Supreme Court of New York, First Department
Nov 10, 2022
210 A.D.3d 470 (N.Y. App. Div. 2022)

Summary

dismissing claim where "any negligence or breach of contract by plaintiff's brokers [was] not the proximate cause of plaintiff's alleged damages"

Summary of this case from Am. Empire Surplus Lines Ins. Co. v. Empire Control Abatement, Inc.

Opinion

16631-, 16631A Index Nos. 2022–00209, 2022–00438 Case No. 653590/20

11-10-2022

Regina FARAGE, Plaintiff–Appellant, v. ASSOCIATED INSURANCE MANAGEMENT CORP., et al., Defendants, Tower Insurance Company of New York et al., Defendants–Respondents.

Hagan Coury & Associates, Brooklyn (Paul R. Golden of counsel), for appellant. Mound Cotton Wollan & Greengrass, LLP, New York (Kevin F. Buckley of counsel), for Tower Insurance Company of New York, Amtrust Financial Services, Inc., Amtrust North America, Castlepoint Insurance Company, Tower Risk Management Corp., Tower Group, Inc., Tower Group Companies, respondents.
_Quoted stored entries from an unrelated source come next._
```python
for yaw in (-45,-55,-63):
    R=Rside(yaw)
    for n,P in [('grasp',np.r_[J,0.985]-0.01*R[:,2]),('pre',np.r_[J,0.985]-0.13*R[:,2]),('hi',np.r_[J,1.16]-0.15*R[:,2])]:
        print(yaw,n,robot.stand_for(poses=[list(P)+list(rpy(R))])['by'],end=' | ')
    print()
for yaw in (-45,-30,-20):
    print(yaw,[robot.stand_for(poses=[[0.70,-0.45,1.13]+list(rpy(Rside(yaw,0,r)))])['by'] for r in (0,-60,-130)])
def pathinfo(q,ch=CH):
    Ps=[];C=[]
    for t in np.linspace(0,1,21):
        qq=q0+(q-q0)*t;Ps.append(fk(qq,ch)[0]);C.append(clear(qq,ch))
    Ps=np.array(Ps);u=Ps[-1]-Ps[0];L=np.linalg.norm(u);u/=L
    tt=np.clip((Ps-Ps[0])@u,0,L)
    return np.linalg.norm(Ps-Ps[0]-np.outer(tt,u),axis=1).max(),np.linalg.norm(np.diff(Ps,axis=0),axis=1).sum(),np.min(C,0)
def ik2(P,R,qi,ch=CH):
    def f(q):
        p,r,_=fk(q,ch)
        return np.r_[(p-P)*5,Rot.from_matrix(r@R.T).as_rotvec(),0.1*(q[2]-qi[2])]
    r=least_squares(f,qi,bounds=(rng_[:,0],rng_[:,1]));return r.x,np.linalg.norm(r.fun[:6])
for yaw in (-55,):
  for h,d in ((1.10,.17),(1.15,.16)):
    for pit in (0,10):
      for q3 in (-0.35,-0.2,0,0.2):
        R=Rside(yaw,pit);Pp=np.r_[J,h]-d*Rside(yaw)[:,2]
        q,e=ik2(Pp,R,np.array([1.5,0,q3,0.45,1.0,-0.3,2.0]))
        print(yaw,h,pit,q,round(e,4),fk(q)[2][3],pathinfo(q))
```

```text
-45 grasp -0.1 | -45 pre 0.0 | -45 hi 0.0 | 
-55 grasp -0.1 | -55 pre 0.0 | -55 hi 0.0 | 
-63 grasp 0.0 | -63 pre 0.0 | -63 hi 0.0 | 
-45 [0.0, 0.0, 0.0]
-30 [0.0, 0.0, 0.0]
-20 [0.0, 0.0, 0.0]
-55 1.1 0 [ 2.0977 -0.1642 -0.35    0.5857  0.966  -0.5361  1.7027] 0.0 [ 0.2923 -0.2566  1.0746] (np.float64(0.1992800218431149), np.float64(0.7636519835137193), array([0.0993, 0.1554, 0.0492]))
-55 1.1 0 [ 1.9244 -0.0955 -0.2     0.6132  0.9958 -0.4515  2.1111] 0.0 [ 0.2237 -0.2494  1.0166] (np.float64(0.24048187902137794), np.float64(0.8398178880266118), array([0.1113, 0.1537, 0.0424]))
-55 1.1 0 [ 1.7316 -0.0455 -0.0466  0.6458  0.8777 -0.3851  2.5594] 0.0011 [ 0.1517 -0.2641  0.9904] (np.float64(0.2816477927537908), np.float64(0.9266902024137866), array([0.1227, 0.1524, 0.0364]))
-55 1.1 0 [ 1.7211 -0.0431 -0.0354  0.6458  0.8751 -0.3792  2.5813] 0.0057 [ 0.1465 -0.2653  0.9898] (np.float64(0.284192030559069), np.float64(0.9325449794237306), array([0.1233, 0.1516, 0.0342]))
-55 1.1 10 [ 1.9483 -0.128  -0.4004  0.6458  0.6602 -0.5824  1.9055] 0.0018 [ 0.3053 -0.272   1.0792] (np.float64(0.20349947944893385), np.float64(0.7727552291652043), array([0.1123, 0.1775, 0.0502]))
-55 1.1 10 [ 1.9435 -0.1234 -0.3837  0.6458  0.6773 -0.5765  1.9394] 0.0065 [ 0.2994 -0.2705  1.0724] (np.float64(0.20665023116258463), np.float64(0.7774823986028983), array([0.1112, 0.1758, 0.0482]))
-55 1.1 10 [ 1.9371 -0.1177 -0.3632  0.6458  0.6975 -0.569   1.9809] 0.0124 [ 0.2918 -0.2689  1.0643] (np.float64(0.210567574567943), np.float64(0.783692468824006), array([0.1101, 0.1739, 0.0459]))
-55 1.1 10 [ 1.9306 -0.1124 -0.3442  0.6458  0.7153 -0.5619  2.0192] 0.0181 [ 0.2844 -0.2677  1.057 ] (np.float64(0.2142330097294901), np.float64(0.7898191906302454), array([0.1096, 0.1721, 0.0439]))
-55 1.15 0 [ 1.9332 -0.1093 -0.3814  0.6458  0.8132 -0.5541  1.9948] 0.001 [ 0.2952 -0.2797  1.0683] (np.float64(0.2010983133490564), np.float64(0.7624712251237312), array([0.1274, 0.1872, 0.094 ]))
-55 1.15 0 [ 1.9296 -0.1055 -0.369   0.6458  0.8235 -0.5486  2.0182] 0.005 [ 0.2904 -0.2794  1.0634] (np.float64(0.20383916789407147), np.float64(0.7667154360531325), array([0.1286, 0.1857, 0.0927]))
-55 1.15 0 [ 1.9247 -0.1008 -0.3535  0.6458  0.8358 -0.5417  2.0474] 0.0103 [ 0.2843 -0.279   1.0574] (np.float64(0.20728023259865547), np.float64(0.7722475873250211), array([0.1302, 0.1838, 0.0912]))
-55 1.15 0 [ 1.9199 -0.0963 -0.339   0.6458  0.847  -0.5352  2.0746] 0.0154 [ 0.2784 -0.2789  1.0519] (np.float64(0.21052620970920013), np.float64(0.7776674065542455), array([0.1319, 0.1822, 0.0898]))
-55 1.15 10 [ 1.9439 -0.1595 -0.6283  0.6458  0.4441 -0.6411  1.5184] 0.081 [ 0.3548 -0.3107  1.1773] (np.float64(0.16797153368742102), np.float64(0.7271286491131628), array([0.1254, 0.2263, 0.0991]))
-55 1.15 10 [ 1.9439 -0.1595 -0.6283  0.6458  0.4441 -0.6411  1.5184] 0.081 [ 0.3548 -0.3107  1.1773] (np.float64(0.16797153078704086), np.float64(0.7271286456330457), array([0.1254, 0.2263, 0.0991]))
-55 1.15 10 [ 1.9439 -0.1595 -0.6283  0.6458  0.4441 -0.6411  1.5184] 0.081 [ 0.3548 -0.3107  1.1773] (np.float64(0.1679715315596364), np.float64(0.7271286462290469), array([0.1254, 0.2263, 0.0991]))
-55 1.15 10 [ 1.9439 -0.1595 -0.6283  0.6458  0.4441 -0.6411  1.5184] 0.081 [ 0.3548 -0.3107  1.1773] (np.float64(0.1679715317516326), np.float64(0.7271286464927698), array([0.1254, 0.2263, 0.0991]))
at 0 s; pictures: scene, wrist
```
Keidel, Weldon & Cunningham, LLP, White Plains (Howard S. Kronberg of counsel), for E.G. Bowman Co. Inc. and Mark Lauria Associates, Inc., respondents.


Hagan Coury & Associates, Brooklyn (Paul R. Golden of counsel), for appellant.

Mound Cotton Wollan & Greengrass, LLP, New York (Kevin F. Buckley of counsel), for Tower Insurance Company of New York, Amtrust Financial Services, Inc., Amtrust North America, Castlepoint Insurance Company, Tower Risk Management Corp., Tower Group, Inc., Tower Group Companies, respondents.

Keidel, Weldon & Cunningham, LLP, White Plains (Howard S. Kronberg of counsel), for E.G. Bowman Co. Inc. and Mark Lauria Associates, Inc., respondents.

Renwick, J.P., Oing, Singh, Kennedy, Mendez, JJ.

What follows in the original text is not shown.